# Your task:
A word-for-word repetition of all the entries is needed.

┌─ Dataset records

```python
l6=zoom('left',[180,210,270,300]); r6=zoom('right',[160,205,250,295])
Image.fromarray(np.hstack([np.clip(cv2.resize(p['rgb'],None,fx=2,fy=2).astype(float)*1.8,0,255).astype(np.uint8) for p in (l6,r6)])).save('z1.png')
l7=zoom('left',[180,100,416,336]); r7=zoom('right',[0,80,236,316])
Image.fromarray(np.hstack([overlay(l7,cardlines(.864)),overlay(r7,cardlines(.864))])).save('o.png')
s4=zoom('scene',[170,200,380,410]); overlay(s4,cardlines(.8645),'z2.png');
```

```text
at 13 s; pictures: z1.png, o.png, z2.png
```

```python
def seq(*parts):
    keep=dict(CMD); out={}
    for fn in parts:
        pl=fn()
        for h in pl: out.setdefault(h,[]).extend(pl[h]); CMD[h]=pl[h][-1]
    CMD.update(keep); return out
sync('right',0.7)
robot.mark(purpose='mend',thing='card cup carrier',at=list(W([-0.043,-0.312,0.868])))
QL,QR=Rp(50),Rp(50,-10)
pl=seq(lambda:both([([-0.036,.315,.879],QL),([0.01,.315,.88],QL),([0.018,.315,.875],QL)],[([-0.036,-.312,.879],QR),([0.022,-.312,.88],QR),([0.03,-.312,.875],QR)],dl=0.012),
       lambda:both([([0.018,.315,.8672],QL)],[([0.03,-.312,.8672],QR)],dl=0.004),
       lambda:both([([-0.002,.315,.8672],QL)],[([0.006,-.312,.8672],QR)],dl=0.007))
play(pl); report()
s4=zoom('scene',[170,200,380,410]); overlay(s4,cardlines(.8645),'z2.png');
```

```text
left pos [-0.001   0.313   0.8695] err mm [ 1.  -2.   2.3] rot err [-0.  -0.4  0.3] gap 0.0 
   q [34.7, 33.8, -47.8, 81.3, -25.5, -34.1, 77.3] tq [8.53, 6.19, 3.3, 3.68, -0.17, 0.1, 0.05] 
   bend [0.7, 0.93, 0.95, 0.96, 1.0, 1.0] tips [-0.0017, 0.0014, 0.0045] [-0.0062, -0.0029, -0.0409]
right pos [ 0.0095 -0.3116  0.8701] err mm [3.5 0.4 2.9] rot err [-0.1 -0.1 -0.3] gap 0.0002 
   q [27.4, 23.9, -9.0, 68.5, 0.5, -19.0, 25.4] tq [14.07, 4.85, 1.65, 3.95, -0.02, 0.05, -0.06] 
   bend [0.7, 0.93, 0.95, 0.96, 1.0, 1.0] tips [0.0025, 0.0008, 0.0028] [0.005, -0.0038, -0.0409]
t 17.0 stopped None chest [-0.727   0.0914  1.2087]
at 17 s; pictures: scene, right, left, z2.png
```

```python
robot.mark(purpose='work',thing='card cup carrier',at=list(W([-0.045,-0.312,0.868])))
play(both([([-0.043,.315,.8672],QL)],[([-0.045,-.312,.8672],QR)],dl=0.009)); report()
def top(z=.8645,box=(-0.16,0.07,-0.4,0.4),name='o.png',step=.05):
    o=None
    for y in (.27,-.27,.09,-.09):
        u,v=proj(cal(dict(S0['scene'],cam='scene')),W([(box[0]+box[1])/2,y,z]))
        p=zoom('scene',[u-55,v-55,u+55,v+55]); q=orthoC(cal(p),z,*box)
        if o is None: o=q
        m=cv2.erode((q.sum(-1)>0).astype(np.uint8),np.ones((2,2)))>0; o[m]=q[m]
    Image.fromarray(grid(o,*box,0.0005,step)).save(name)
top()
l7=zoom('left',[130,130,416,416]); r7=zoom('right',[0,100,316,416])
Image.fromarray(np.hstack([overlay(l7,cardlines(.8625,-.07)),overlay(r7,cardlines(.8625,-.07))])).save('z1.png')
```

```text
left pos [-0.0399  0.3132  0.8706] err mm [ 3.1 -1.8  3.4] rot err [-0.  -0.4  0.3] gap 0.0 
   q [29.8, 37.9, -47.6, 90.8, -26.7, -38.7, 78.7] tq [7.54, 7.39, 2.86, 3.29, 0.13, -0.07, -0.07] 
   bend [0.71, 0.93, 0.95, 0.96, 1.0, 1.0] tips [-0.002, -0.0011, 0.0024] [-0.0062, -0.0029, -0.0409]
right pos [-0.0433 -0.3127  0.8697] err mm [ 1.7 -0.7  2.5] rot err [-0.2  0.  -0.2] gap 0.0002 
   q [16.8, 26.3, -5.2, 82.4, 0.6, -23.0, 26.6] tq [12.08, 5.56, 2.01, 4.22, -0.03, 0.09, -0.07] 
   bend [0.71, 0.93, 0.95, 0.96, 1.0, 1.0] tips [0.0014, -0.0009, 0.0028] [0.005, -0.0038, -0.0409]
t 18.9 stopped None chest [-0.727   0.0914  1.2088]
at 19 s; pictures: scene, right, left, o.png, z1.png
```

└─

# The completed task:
```python
l6=zoom('left',[180,210,270,300]); r6=zoom('right',[160,205,250,295])
Image.fromarray(np.hstack([np.clip(cv2.resize(p['rgb'],None,fx=2,fy=2).astype(float)*1.8,0,255).astype(np.uint8) for p in (l6,r6)])).save('z1.png')
l7=zoom('left',[180,100,416,336]); r7=zoom('right',[0,80,236,316])
Image.fromarray(np.hstack([overlay(l7,cardlines(.864)),overlay(r7,cardlines(.864))])).save('o.png')
s4=zoom('scene',[170,200,380,410]); overlay(s4,cardlines(.8645),'z2.png');
```

```text
at 13 s; pictures: z1.png, o.png, z2.png
```

```python
def seq(*parts):
    keep=dict(CMD); out={}
    for fn in parts:
        pl=fn()
        for h in pl: out.setdefault(h,[]).extend(pl[h]); CMD[h]=pl[h][-1]
    CMD.update(keep); return out
sync('right',0.7)
robot.mark(purpose='mend',thing='card cup carrier',at=list(W([-0.043,-0.312,0.868])))
QL,QR=Rp(50),Rp(50,-10)
pl=seq(lambda:both([([-0.036,.315,.879],QL),([0.01,.315,.88],QL),([0.018,.315,.875],QL)],[([-0.036,-.312,.879],QR),([0.022,-.312,.88],QR),([0.03,-.312,.875],QR)],dl=0.012),
       lambda:both([([0.018,.315,.8672],QL)],[([0.03,-.312,.8672],QR)],dl=0.004),
       lambda:both([([-0.002,.315,.8672],QL)],[([0.006,-.312,.8672],QR)],dl=0.007))
play(pl); report()
s4=zoom('scene',[170,200,380,410]); overlay(s4,cardlines(.8645),'z2.png');
```

```text
left pos [-0.001   0.313   0.8695] err mm [ 1.  -2.   2.3] rot err [-0.  -0.4  0.3] gap 0.0 
   q [34.7, 33.8, -47.8, 81.3, -25.5, -34.1, 77.3] tq [8.53, 6.19, 3.3, 3.68, -0.17, 0.1, 0.05] 
   bend [0.7, 0.93, 0.95, 0.96, 1.0, 1.0] tips [-0.0017, 0.0014, 0.0045] [-0.0062, -0.0029, -0.0409]
right pos [ 0.0095 -0.3116  0.8701] err mm [3.5 0.4 2.9] rot err [-0.1 -0.1 -0.3] gap 0.0002 
   q [27.4, 23.9, -9.0, 68.5, 0.5, -19.0, 25.4] tq [14.07, 4.85, 1.65, 3.95, -0.02, 0.05, -0.06] 
   bend [0.7, 0.93, 0.95, 0.96, 1.0, 1.0] tips [0.0025, 0.0008, 0.0028] [0.005, -0.0038, -0.0409]
t 17.0 stopped None chest [-0.727   0.0914  1.2087]
at 17 s; pictures: scene, right, left, z2.png
```

```python
robot.mark(purpose='work',thing='card cup carrier',at=list(W([-0.045,-0.312,0.868])))
play(both([([-0.043,.315,.8672],QL)],[([-0.045,-.312,.8672],QR)],dl=0.009)); report()
def top(z=.8645,box=(-0.16,0.07,-0.4,0.4),name='o.png',step=.05):
    o=None
    for y in (.27,-.27,.09,-.09):
        u,v=proj(cal(dict(S0['scene'],cam='scene')),W([(box[0]+box[1])/2,y,z]))
        p=zoom('scene',[u-55,v-55,u+55,v+55]); q=orthoC(cal(p),z,*box)
        if o is None: o=q
        m=cv2.erode((q.sum(-1)>0).astype(np.uint8),np.ones((2,2)))>0; o[m]=q[m]
    Image.fromarray(grid(o,*box,0.0005,step)).save(name)
top()
l7=zoom('left',[130,130,416,416]); r7=zoom('right',[0,100,316,416])
Image.fromarray(np.hstack([overlay(l7,cardlines(.8625,-.07)),overlay(r7,cardlines(.8625,-.07))])).save('z1.png')
```

```text
left pos [-0.0399  0.3132  0.8706] err mm [ 3.1 -1.8  3.4] rot err [-0.  -0.4  0.3] gap 0.0 
   q [29.8, 37.9, -47.6, 90.8, -26.7, -38.7, 78.7] tq [7.54, 7.39, 2.86, 3.29, 0.13, -0.07, -0.07] 
   bend [0.71, 0.93, 0.95, 0.96, 1.0, 1.0] tips [-0.002, -0.0011, 0.0024] [-0.0062, -0.0029, -0.0409]
right pos [-0.0433 -0.3127  0.8697] err mm [ 1.7 -0.7  2.5] rot err [-0.2  0.  -0.2] gap 0.0002 
   q [16.8, 26.3, -5.2, 82.4, 0.6, -23.0, 26.6] tq [12.08, 5.56, 2.01, 4.22, -0.03, 0.09, -0.07] 
   bend [0.71, 0.93, 0.95, 0.96, 1.0, 1.0] tips [0.0014, -0.0009, 0.0028] [0.005, -0.0038, -0.0409]
t 18.9 stopped None chest [-0.727   0.0914  1.2088]
at 19 s; pictures: scene, right, left, o.png, z1.png
```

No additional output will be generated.